Following a change in their functional currency from sterling to US dollars, as the result of a company reorganisation, SN Overseas, TP and SN Finance, claimed foreign exchange losses of £445,868,096, £138,188,096 and £90,652,234, respectively. The appellants claimed that their exchange losses, which were included within the statement of total recognised gains and losses in each of their respective accounts (where they were described as a “Revaluation (loss)/gain on change in functional currency”), arose as a result of the fall in value of the pound against the US dollar.

HMRC did not accept that the exchange differences shown in the appellants' accounts represented losses, or that the correct accounting treatment had been applied by the appellants, and issued closure notices pursuant to paragraph 34(2), Schedule 18, Finance Act 1998, disallowing the losses claimed by the appellants.

The appellants appealed to the FTT.


FTT's decision

There were three issues before the FTT.

1.  Were the appellants' accounts compliant with GAAP?

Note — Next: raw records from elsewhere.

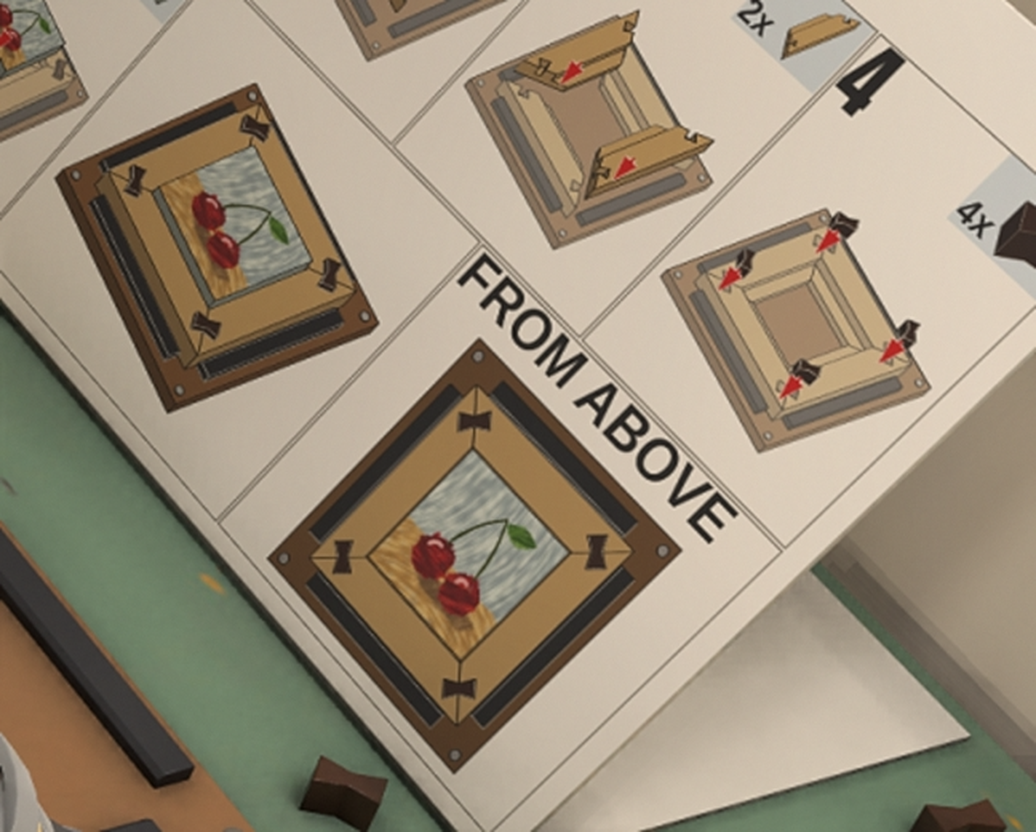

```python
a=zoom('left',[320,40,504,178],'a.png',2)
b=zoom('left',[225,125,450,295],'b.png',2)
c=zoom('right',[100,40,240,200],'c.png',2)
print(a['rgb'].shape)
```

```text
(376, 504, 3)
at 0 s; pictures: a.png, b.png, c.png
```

The first issue for the FTT to determine was whether the appellants' accounts complied with the UK generally accepted accounting practice (GAAP) for the purposes of section 85A, Finance Act 1996[1]. Both the appellants and HMRC relied on expert evidence. In essence, the difference between the experts was in relation to the approach adopted by the appellants for accounting for a change in their functional currency. The appellants' expert considered that the appellants had been correct to adopt the foreign operation method whereas HMRC's expert was of the view that only the single rate method was appropriate. The FTT preferred the expert evidence relied upon by the appellants and concluded that the appellants' accounts were GAAP compliant.

2. Were the exchange differences "exchange losses" within section 103, Finance Act 1996?[2]

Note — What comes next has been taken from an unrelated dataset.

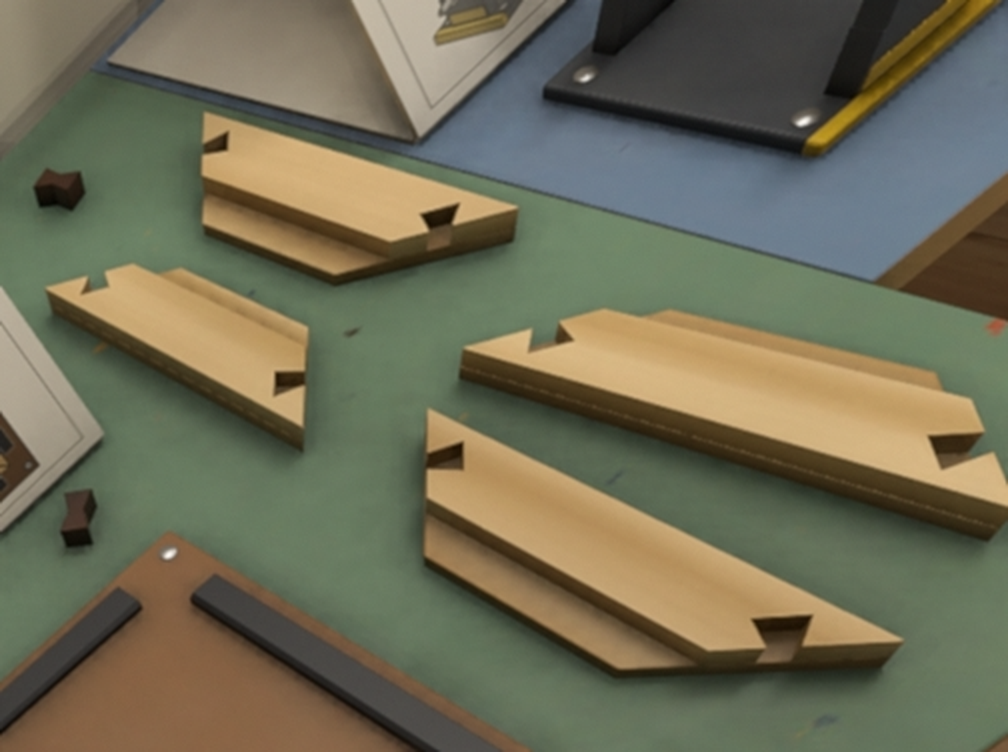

The FTT noted that "an exchange loss is the comparison at different times of the expression in one currency of the valuation put by the company in another currency in relation to an asset". The FTT therefore agreed with the appellants that this was an arithmetic exercise and that the legislation does not require any exposure to exchange rates between two dates, just a comparison at different times first in one currency and then in another. The FTT concluded that because there was a fall in the value of the assets (the intercompany receivables), it followed that the exchange differences were exchange losses within section 103, Finance Act 1996.

3.  Did the exchange differences "fairly represent" a loss arising to the appellants as defined by section 84(1) Finance Act 1996?[3]

The FTT rejected HMRC’s argument that "fairly represents" required an overarching ‘sanity check’ to prevent an arithmetic difference from giving rise to a loss. The "fairly represents" rule did not override the appellants' accounts and the FTT concluded that the exchange differences did "fairly represent" losses.


The FTT allowed the appellants' appeals.


Comment

As debits are now calculated with regard to profit and loss entries and the "fairly represents" rule has been abolished, this decision is largely of historic interest. However, it does provide helpful guidance on the meaning of "fairly represents" for cases which are working their way through the appeal process and have yet to be determined. The decision also suggests that the FTT will, in general, be slow to upset GAAP compliant accounts. 

A copy of the decision can be found here.



[1] Rewritten to Corporation Tax Act 2009.

[2] Rewritten to Corporation Tax Act 2009.

[3] Rewritten to Corporation Tax Act 2009.